The method may comprise submerging the first region of the component in a molten salt bath maintained at an elevated temperature to reduce the cooling rate of the first region of the component.
The method may comprise directing a cooling fluid onto the surface of the second region of the component to reduce the cooling rate of the first region of the component relative to the cooling rate of the second region of the component.
Alternatively the method comprises solution heat treating the component, primary ageing the component and secondary ageing the component wherein the secondary ageing of the component comprises heating the second region of the component to a temperature above the solvus temperature of the fine secondary gamma prime precipitates while heating the first region of the component to a temperature below the solvus temperature of the fine secondary gamma prime precipitates during the secondary ageing heat treatment.
The method may comprise heating the second region of the component to the temperature above the solvus temperature of the fine secondary gamma prime precipitates to dissolve them.
The method may comprise providing insulation on the first region of the component and locally heat treating the first region of the component to precipitate secondary gamma prime phase precipitates while the insulation maintains the second region of the component at a temperature below the secondary gamma prime solvus so that secondary gamma prime phase precipitates are not formed in the second region of the component.
The method may comprise heating the whole of the component during part of the primary heat treatment, secondary heat treatment and coating heat treatment step and controlling the heating such that different temperature gradients are produced in the first region and the second region of the component.
The present invention will be more fully described by way of example with reference to the accompanying drawings in which:—
A single crystal turbine blade 10, as shown in
The uni-modal distribution of primary gamma prime phase precipitates consists of cuboidal gamma prime phase precipitates. The bi-modal distribution of gamma prime phase precipitates consists of primary cuboidal gamma prime phase precipitates and secondary spherical gamma prime phase precipitates and/or cuboidal gamma prime phase precipitates.
The root 12 and the shank 14 of the turbine blade 10 have enhanced resistance to low cycle fatigue and the platform 16 and the aerofoil of the turbine blade 10 have enhanced resistance to creep deformation.
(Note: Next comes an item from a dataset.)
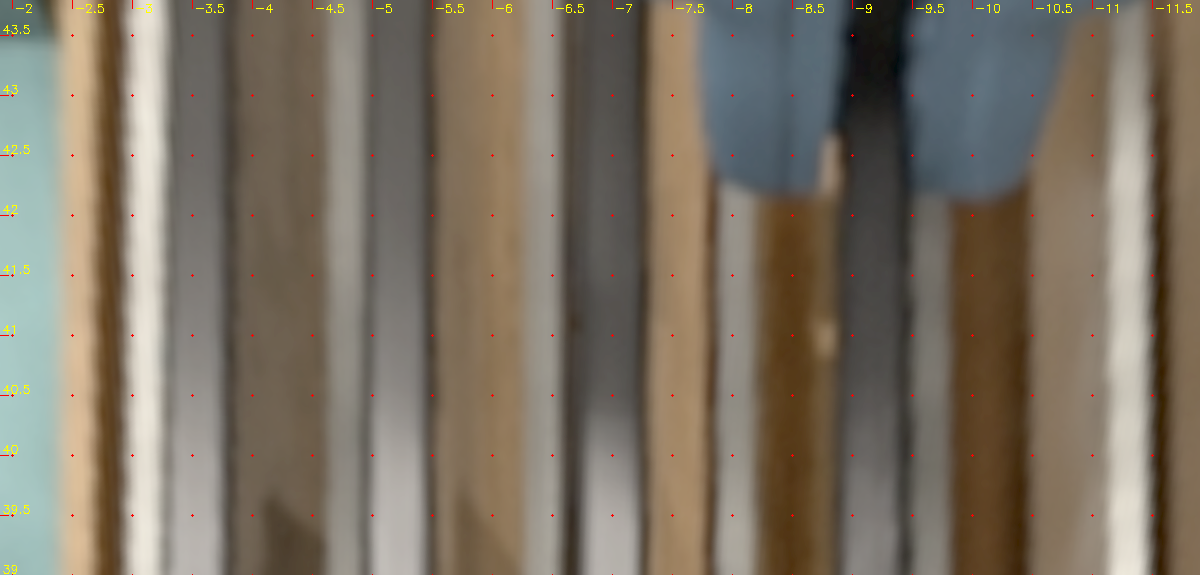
The primary cuboidal gamma prime phase precipitates in the platform and the aerofoil of the turbine blade have edge lengths within the range 200 to 700 nm, more preferably within the range 250 to 500 nm. The volume fraction of primary cuboidal gamma prime phase precipitates in the platform and the aerofoil of the turbine blade is at least 50 vol %, more preferably at least 60 vol %, for example 70 vol %. The gamma channel widths between the gamma prime phase precipitates in the platform 16 and aerofoil 18 of the turbine blade 10 is within the range 10 to 100 nm, more preferably within the range 30 to 60 nm. Due to the high anti-phase boundary (APB) energy associated with dislocation shearing of the gamma prime phase precipitates, dislocations are forced to bow in-between the gamma prime phase precipitates within the gamma phase channels during deformation. The combination of a large volume fraction of gamma prime phase precipitates and narrow gamma phase channels maximises the Orowan resistance to dislocation bowing thereby minimising creep deformation at elevated temperature, above 750° C.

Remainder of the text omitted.